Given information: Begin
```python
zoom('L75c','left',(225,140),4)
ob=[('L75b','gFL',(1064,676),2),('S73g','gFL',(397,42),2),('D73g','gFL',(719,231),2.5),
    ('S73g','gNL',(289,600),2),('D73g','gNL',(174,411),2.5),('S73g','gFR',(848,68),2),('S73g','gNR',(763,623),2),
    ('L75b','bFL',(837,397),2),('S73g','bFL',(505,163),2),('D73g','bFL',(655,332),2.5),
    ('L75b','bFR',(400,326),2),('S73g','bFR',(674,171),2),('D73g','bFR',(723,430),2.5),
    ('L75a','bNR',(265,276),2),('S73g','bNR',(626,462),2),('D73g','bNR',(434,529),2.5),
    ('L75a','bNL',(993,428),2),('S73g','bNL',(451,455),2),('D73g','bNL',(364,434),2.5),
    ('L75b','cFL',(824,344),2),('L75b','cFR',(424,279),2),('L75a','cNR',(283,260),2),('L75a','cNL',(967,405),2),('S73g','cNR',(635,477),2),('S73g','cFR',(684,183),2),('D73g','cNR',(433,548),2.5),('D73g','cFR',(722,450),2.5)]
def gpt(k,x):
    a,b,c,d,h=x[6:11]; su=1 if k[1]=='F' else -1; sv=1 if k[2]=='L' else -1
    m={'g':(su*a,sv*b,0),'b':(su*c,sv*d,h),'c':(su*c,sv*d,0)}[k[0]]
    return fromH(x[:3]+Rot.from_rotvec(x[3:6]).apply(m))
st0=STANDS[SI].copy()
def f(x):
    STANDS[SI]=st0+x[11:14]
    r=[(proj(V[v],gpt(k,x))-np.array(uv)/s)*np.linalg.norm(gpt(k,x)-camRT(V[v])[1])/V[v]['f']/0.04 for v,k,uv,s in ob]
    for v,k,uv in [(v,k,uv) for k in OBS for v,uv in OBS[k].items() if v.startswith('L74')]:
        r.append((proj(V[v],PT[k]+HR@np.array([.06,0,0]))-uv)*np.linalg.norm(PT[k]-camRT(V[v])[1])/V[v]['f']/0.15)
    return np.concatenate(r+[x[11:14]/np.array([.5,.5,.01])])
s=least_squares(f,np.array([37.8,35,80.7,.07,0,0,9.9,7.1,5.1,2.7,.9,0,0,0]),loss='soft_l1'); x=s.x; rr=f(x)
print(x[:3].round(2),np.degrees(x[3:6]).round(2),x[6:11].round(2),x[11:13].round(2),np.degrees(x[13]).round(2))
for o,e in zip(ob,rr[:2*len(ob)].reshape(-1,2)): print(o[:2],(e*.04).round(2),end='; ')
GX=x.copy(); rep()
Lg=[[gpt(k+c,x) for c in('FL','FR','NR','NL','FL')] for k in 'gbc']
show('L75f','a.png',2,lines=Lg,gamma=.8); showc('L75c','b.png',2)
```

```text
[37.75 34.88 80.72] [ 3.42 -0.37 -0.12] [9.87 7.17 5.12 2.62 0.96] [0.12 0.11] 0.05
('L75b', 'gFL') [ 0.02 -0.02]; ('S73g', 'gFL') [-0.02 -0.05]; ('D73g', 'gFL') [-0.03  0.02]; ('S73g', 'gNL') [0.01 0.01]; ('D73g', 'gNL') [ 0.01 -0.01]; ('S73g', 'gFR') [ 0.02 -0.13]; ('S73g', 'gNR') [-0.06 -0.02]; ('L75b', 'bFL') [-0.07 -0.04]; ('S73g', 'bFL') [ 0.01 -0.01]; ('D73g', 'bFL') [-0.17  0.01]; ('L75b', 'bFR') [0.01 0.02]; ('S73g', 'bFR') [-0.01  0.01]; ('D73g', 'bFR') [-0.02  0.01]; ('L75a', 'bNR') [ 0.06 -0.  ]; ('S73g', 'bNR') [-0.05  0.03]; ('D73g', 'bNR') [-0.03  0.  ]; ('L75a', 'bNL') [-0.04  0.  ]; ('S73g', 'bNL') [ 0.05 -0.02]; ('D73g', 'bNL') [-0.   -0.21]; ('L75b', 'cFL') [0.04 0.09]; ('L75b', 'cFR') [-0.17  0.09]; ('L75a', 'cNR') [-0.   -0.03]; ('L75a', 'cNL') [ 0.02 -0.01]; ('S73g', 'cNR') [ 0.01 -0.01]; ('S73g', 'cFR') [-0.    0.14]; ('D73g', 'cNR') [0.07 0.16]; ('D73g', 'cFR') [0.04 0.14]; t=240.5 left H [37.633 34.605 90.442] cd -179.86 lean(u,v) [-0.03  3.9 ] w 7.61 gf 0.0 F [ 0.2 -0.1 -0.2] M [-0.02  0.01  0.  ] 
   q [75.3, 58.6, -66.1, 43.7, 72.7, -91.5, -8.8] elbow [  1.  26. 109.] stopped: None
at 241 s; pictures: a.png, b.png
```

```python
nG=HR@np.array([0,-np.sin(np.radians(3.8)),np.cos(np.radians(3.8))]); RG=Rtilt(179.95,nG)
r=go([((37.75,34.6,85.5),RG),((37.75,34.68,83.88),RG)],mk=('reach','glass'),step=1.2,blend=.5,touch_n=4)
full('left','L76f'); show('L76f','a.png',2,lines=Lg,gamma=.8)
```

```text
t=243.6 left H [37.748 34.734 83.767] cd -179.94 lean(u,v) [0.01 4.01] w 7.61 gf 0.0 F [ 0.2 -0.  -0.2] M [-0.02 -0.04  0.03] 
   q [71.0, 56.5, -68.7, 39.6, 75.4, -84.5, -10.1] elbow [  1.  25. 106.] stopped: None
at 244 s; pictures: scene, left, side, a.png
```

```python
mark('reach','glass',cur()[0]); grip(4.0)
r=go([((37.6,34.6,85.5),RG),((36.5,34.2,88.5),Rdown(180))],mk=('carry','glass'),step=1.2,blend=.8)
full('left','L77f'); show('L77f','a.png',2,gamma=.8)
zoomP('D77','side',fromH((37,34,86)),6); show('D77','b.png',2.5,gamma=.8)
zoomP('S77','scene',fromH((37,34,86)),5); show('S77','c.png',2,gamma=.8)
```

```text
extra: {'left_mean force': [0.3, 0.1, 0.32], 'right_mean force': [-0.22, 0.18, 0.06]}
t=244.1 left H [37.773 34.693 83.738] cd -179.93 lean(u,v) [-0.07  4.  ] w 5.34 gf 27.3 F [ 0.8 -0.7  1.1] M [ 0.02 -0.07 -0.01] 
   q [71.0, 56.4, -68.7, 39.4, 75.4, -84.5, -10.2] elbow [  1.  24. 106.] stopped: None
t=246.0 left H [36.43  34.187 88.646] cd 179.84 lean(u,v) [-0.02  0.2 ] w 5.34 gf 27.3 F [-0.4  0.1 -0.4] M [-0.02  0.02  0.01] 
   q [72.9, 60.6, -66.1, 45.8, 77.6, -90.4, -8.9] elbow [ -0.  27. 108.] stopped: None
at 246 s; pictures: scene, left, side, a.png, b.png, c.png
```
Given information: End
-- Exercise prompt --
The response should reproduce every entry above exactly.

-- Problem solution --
```python
zoom('L75c','left',(225,140),4)
ob=[('L75b','gFL',(1064,676),2),('S73g','gFL',(397,42),2),('D73g','gFL',(719,231),2.5),
    ('S73g','gNL',(289,600),2),('D73g','gNL',(174,411),2.5),('S73g','gFR',(848,68),2),('S73g','gNR',(763,623),2),
    ('L75b','bFL',(837,397),2),('S73g','bFL',(505,163),2),('D73g','bFL',(655,332),2.5),
    ('L75b','bFR',(400,326),2),('S73g','bFR',(674,171),2),('D73g','bFR',(723,430),2.5),
    ('L75a','bNR',(265,276),2),('S73g','bNR',(626,462),2),('D73g','bNR',(434,529),2.5),
    ('L75a','bNL',(993,428),2),('S73g','bNL',(451,455),2),('D73g','bNL',(364,434),2.5),
    ('L75b','cFL',(824,344),2),('L75b','cFR',(424,279),2),('L75a','cNR',(283,260),2),('L75a','cNL',(967,405),2),('S73g','cNR',(635,477),2),('S73g','cFR',(684,183),2),('D73g','cNR',(433,548),2.5),('D73g','cFR',(722,450),2.5)]
def gpt(k,x):
    a,b,c,d,h=x[6:11]; su=1 if k[1]=='F' else -1; sv=1 if k[2]=='L' else -1
    m={'g':(su*a,sv*b,0),'b':(su*c,sv*d,h),'c':(su*c,sv*d,0)}[k[0]]
    return fromH(x[:3]+Rot.from_rotvec(x[3:6]).apply(m))
st0=STANDS[SI].copy()
def f(x):
    STANDS[SI]=st0+x[11:14]
    r=[(proj(V[v],gpt(k,x))-np.array(uv)/s)*np.linalg.norm(gpt(k,x)-camRT(V[v])[1])/V[v]['f']/0.04 for v,k,uv,s in ob]
    for v,k,uv in [(v,k,uv) for k in OBS for v,uv in OBS[k].items() if v.startswith('L74')]:
        r.append((proj(V[v],PT[k]+HR@np.array([.06,0,0]))-uv)*np.linalg.norm(PT[k]-camRT(V[v])[1])/V[v]['f']/0.15)
    return np.concatenate(r+[x[11:14]/np.array([.5,.5,.01])])
s=least_squares(f,np.array([37.8,35,80.7,.07,0,0,9.9,7.1,5.1,2.7,.9,0,0,0]),loss='soft_l1'); x=s.x; rr=f(x)
print(x[:3].round(2),np.degrees(x[3:6]).round(2),x[6:11].round(2),x[11:13].round(2),np.degrees(x[13]).round(2))
for o,e in zip(ob,rr[:2*len(ob)].reshape(-1,2)): print(o[:2],(e*.04).round(2),end='; ')
GX=x.copy(); rep()
Lg=[[gpt(k+c,x) for c in('FL','FR','NR','NL','FL')] for k in 'gbc']
show('L75f','a.png',2,lines=Lg,gamma=.8); showc('L75c','b.png',2)
```

```text
[37.75 34.88 80.72] [ 3.42 -0.37 -0.12] [9.87 7.17 5.12 2.62 0.96] [0.12 0.11] 0.05
('L75b', 'gFL') [ 0.02 -0.02]; ('S73g', 'gFL') [-0.02 -0.05]; ('D73g', 'gFL') [-0.03  0.02]; ('S73g', 'gNL') [0.01 0.01]; ('D73g', 'gNL') [ 0.01 -0.01]; ('S73g', 'gFR') [ 0.02 -0.13]; ('S73g', 'gNR') [-0.06 -0.02]; ('L75b', 'bFL') [-0.07 -0.04]; ('S73g', 'bFL') [ 0.01 -0.01]; ('D73g', 'bFL') [-0.17  0.01]; ('L75b', 'bFR') [0.01 0.02]; ('S73g', 'bFR') [-0.01  0.01]; ('D73g', 'bFR') [-0.02  0.01]; ('L75a', 'bNR') [ 0.06 -0.  ]; ('S73g', 'bNR') [-0.05  0.03]; ('D73g', 'bNR') [-0.03  0.  ]; ('L75a', 'bNL') [-0.04  0.  ]; ('S73g', 'bNL') [ 0.05 -0.02]; ('D73g', 'bNL') [-0.   -0.21]; ('L75b', 'cFL') [0.04 0.09]; ('L75b', 'cFR') [-0.17  0.09]; ('L75a', 'cNR') [-0.   -0.03]; ('L75a', 'cNL') [ 0.02 -0.01]; ('S73g', 'cNR') [ 0.01 -0.01]; ('S73g', 'cFR') [-0.    0.14]; ('D73g', 'cNR') [0.07 0.16]; ('D73g', 'cFR') [0.04 0.14]; t=240.5 left H [37.633 34.605 90.442] cd -179.86 lean(u,v) [-0.03  3.9 ] w 7.61 gf 0.0 F [ 0.2 -0.1 -0.2] M [-0.02  0.01  0.  ] 
   q [75.3, 58.6, -66.1, 43.7, 72.7, -91.5, -8.8] elbow [  1.  26. 109.] stopped: None
at 241 s; pictures: a.png, b.png
```

```python
nG=HR@np.array([0,-np.sin(np.radians(3.8)),np.cos(np.radians(3.8))]); RG=Rtilt(179.95,nG)
r=go([((37.75,34.6,85.5),RG),((37.75,34.68,83.88),RG)],mk=('reach','glass'),step=1.2,blend=.5,touch_n=4)
full('left','L76f'); show('L76f','a.png',2,lines=Lg,gamma=.8)
```

```text
t=243.6 left H [37.748 34.734 83.767] cd -179.94 lean(u,v) [0.01 4.01] w 7.61 gf 0.0 F [ 0.2 -0.  -0.2] M [-0.02 -0.04  0.03] 
   q [71.0, 56.5, -68.7, 39.6, 75.4, -84.5, -10.1] elbow [  1.  25. 106.] stopped: None
at 244 s; pictures: scene, left, side, a.png
```

```python
mark('reach','glass',cur()[0]); grip(4.0)
r=go([((37.6,34.6,85.5),RG),((36.5,34.2,88.5),Rdown(180))],mk=('carry','glass'),step=1.2,blend=.8)
full('left','L77f'); show('L77f','a.png',2,gamma=.8)
zoomP('D77','side',fromH((37,34,86)),6); show('D77','b.png',2.5,gamma=.8)
zoomP('S77','scene',fromH((37,34,86)),5); show('S77','c.png',2,gamma=.8)
```

```text
extra: {'left_mean force': [0.3, 0.1, 0.32], 'right_mean force': [-0.22, 0.18, 0.06]}
t=244.1 left H [37.773 34.693 83.738] cd -179.93 lean(u,v) [-0.07  4.  ] w 5.34 gf 27.3 F [ 0.8 -0.7  1.1] M [ 0.02 -0.07 -0.01] 
   q [71.0, 56.4, -68.7, 39.4, 75.4, -84.5, -10.2] elbow [  1.  24. 106.] stopped: None
t=246.0 left H [36.43  34.187 88.646] cd 179.84 lean(u,v) [-0.02  0.2 ] w 5.34 gf 27.3 F [-0.4  0.1 -0.4] M [-0.02  0.02  0.01] 
   q [72.9, 60.6, -66.1, 45.8, 77.6, -90.4, -8.9] elbow [ -0.  27. 108.] stopped: None
at 246 s; pictures: scene, left, side, a.png, b.png, c.png
```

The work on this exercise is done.